ってか、金華さん曰く戦いは警備隊に任せて、残りの住人はみんな普通に作業してたらしい……スケルトン族もドワーフ族もみんな頑張ってたとさ!!
おっと、紹介しなきゃ。
「えっと、この方は金華さん。あー……この国の宰相かな」
「ご主人様……ようやく、国として認め、王の立場で発言をしてくれましたね」
金華さん、なんか嬉しそうにほほ笑む……こんな美人のお姉さんに微笑みかけられると、こっちも照れるんだが!!

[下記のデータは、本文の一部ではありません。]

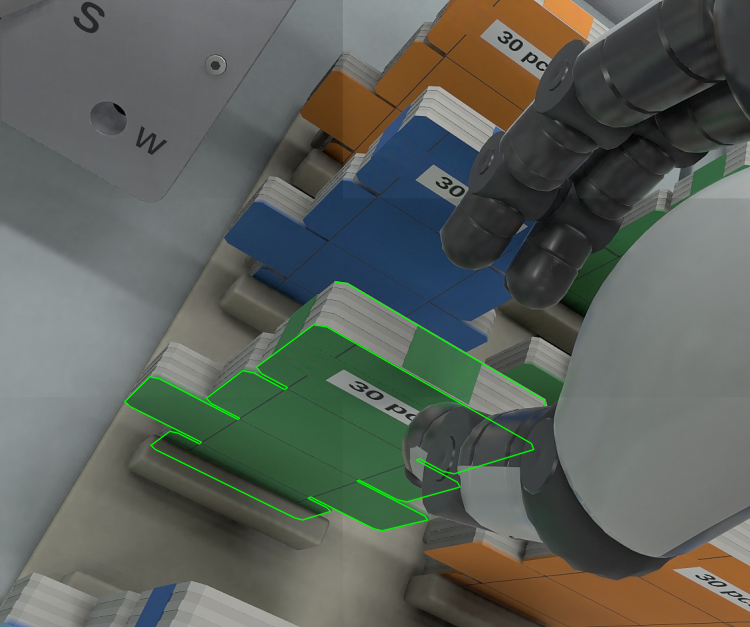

「初めまして。私はガイアルーン王国の宰相、世美川優華と申します。まずは謝罪から……我々はシャオルーン王国に対して宣戦布告とも取れる態度を」
「もう済んだことです。それより、まずは外交について……」
難しい話始まった~!!
藍音も「うわ。面倒くさい話始まった」みたいな顔してるし。
マオ、ルナもいつのまにか寝てるし……俺、王だけどこういうめんどくさいのだけは、やっぱり嫌だ!!
◇◇◇◇◇◇
たっぷり一時間ほど「国益」とか「外交」とかうんぬんかんぬん話をしていると、入口ドアが開いた。
「「ただいまーっ!!」」
「おう。ってか来客中だし静かにしてくれ」
「ん。って……誰?」
エリ、ミュウが帰ってきた。
エリは腕をグルグル回しながら藍音を見る。
「どーも。藍音だよ」
「ども……って、なにこれ、アンタめちゃくちゃ強くない?」
「勇者だしね。あんたは住人?」
「え、ええ」
「ケイ~!! いっぱい狩りしてきたの。新鮮なお肉いっぱい手に入ったから、今夜は肉パーティーだね!!」
肉パーティー……うっぷ。爆死した黒鉄レオンを思いだしてしまう。
「す、すまんミュウ……肉はちょっと」
「えーなんで? そういや、村の入口に血が飛び散ってたけど、なんかあったの?」
「……すまん、マジで勘弁して」
しばらく肉は食いたくない……爆死だぞ爆死。
そういや、あいつらどこ逃げたのかな。
「ご主人様。とりあえず今日は藍音さんたちにお泊り頂くことになりました。今後、ガイアルーン王国との外交も始まりますので……」
「あ、ああ」
「え、ちょ!! ケイ、この子なに!? かっわいいいいいい!!」
「ふにゃ……うるさいぞ」
あ、エリがルナに気付いた。マオと並んで寝ていたし、そりゃ気付くよな。
とりあえず……今日はもう疲れた。
ガイアルーン王国とはケリ付いたし、いろいろ知りたいこともあるけど、今日はゆっくり休ませてもらおうかな。